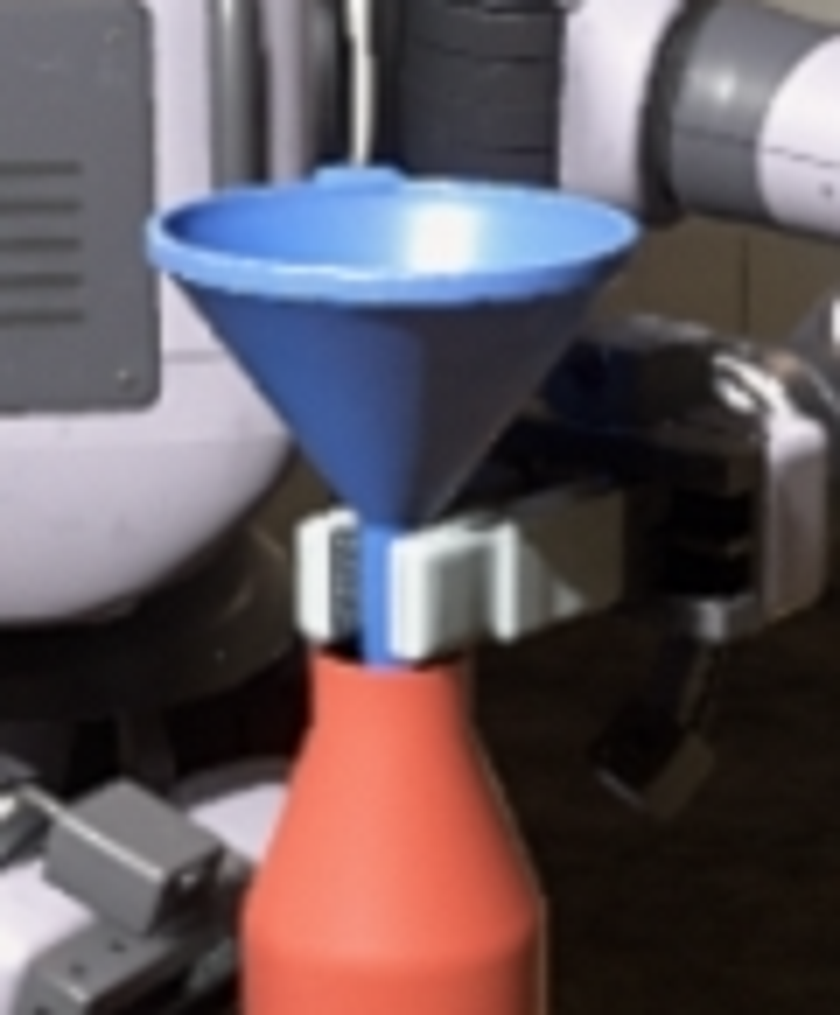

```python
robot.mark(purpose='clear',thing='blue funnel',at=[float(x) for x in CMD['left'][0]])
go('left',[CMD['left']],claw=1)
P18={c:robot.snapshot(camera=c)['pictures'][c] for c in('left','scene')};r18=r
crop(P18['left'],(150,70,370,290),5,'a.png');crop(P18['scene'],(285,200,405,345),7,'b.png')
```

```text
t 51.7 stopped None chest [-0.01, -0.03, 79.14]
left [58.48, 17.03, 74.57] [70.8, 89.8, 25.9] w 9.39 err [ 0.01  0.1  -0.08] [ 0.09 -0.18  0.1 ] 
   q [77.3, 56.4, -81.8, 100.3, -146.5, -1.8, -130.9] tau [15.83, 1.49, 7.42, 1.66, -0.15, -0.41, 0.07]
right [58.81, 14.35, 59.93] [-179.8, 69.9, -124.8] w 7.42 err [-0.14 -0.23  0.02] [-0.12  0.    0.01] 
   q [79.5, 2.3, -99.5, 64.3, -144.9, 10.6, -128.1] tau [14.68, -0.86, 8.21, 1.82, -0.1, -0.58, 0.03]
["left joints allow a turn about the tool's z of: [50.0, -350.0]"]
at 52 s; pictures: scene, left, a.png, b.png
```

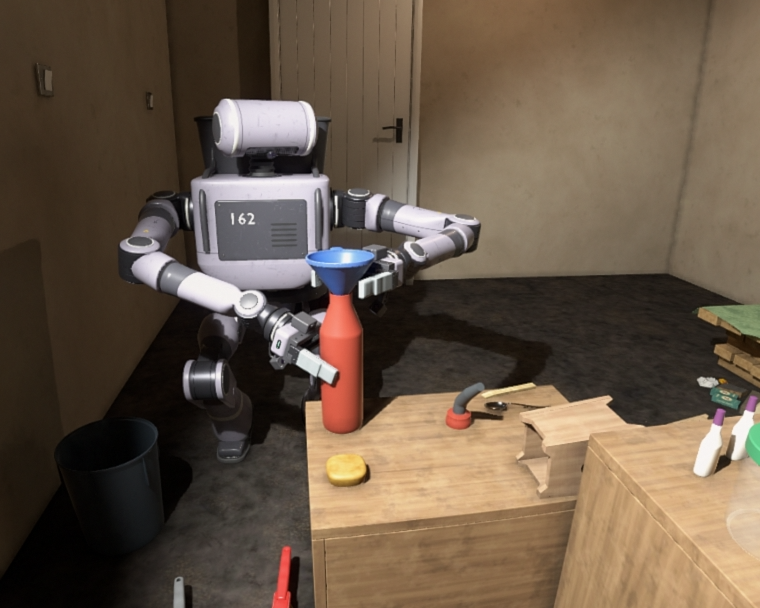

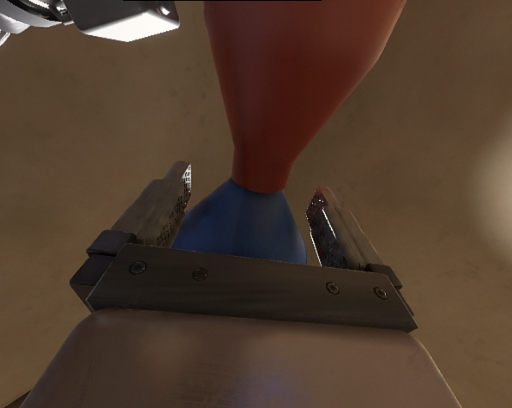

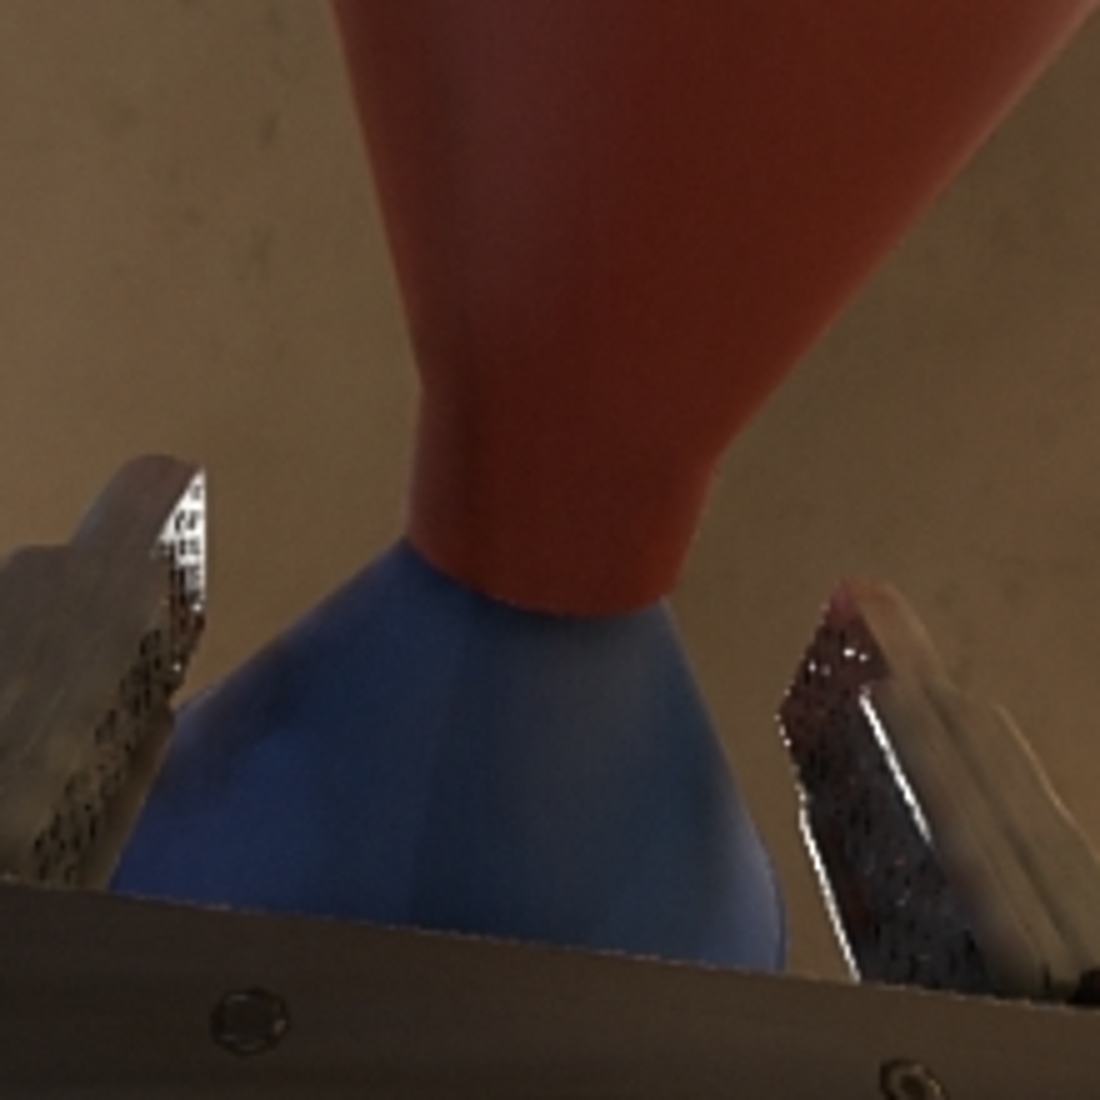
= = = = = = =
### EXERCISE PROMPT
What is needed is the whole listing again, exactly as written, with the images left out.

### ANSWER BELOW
```python
robot.mark(purpose='clear',thing='blue funnel',at=[float(x) for x in CMD['left'][0]])
go('left',[CMD['left']],claw=1)
P18={c:robot.snapshot(camera=c)['pictures'][c] for c in('left','scene')};r18=r
crop(P18['left'],(150,70,370,290),5,'a.png');crop(P18['scene'],(285,200,405,345),7,'b.png')
```

```text
t 51.7 stopped None chest [-0.01, -0.03, 79.14]
left [58.48, 17.03, 74.57] [70.8, 89.8, 25.9] w 9.39 err [ 0.01  0.1  -0.08] [ 0.09 -0.18  0.1 ] 
   q [77.3, 56.4, -81.8, 100.3, -146.5, -1.8, -130.9] tau [15.83, 1.49, 7.42, 1.66, -0.15, -0.41, 0.07]
right [58.81, 14.35, 59.93] [-179.8, 69.9, -124.8] w 7.42 err [-0.14 -0.23  0.02] [-0.12  0.    0.01] 
   q [79.5, 2.3, -99.5, 64.3, -144.9, 10.6, -128.1] tau [14.68, -0.86, 8.21, 1.82, -0.1, -0.58, 0.03]
["left joints allow a turn about the tool's z of: [50.0, -350.0]"]
at 52 s; pictures: scene, left, a.png, b.png
```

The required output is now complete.